When Cynthia Bourgeault introduced the contemplative practice of centering prayer at the Festival of Faiths in Louisville last week, she spoke of different practices and traditions as being like colors of the rainbow. Each color is part of the one light, a unique and beautiful aspect that informs our understanding of the light.

I was eager to attend Bourgeault’s talks because her book, The Wisdom Jesus, has been so important in opening my reading of scripture. She is tiny, a package of concentrated energy. Calm and unassuming, with a delightful sense of humor, she bristles with life as she teaches.

Meditation is like putting a stick into the spokes of the monkey mind, she said. It’s all about noticing our thoughts, seeing our patterns of thinking, and letting them go.

Whether we call this practice meditation, centering prayer, or something else, it’s a practice of making ourselves available to a higher mind. It’s an intention to move beyond the machinations of our calculating ego.  As Bourgeault puts it, centering prayer is a practice of returning to God whenever we notice a thought arising. How does one let go of a thought? She demonstrated by standing onstage with her arms outstretched, holding a stick in one hand. She opened her hand and allowed the stick to fall to the floor. Just like that. Let go.

This inner action of letting go becomes the outer action of letting be, she told the audience. It’s hard to value this spiritual practice at first. What can it possibly accomplish? What’s the point when there are so many other things that need doing?

But in this practice of gently releasing the mind’s tyranny, we open ourselves to another way of perceiving. We practice another way of being. For a brief time we allow a higher wisdom to move through us, and slowly learn to permit that flow in more and more aspects of life. We get beyond how the ego thinks things should be, and learn to be present to what is.

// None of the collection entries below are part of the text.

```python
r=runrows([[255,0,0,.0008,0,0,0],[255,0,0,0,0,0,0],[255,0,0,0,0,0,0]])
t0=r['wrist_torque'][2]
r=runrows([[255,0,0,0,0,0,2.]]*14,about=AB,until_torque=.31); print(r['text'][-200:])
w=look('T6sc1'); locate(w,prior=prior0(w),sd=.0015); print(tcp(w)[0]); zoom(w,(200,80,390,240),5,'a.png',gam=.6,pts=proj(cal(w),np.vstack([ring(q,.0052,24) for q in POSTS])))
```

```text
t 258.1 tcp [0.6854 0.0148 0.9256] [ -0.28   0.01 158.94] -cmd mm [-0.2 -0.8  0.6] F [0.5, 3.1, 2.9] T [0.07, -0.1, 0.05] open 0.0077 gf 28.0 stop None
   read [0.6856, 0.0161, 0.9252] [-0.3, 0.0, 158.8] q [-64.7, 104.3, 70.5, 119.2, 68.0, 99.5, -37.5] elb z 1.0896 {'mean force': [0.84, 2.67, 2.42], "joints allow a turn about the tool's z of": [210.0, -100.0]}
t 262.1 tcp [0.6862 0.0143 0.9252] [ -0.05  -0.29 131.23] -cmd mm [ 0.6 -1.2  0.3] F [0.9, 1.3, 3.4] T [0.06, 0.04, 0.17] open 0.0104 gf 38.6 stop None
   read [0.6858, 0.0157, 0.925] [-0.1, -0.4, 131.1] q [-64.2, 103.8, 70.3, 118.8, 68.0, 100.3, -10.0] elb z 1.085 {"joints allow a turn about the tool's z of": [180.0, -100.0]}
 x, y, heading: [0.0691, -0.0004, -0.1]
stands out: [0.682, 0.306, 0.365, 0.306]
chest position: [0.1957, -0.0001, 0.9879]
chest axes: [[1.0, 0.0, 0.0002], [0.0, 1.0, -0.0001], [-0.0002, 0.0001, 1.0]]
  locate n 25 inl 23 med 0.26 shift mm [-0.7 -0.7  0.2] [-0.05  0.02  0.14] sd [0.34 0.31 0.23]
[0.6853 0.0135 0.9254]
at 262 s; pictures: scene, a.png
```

Bourgeault describes this as putting the mind in the heart, yielding a new way of perceiving. She calls it the key to practicing compassion. This deep sense of compassion, beyond what she terms ego and activism and do-goodism, is putting on the mind of Christ. From this place true transformation happens.

As we practice this way of being, we place ourselves in the presence of God. As we get out of the way we allow God to flow through us. As we let go of our ego’s agenda we become available to the flow of our authentic life and experience our connection to others.

The energy in the room was palpable as Bourgeault led us in a silent session of centering prayer. I understood for the first time where the phrase “tugged at my heartstring” comes from as I experienced just such a tangible sensation.

Sitting in meditation it looks like nothing is happening. But there’s more to our lives than what meets the eye.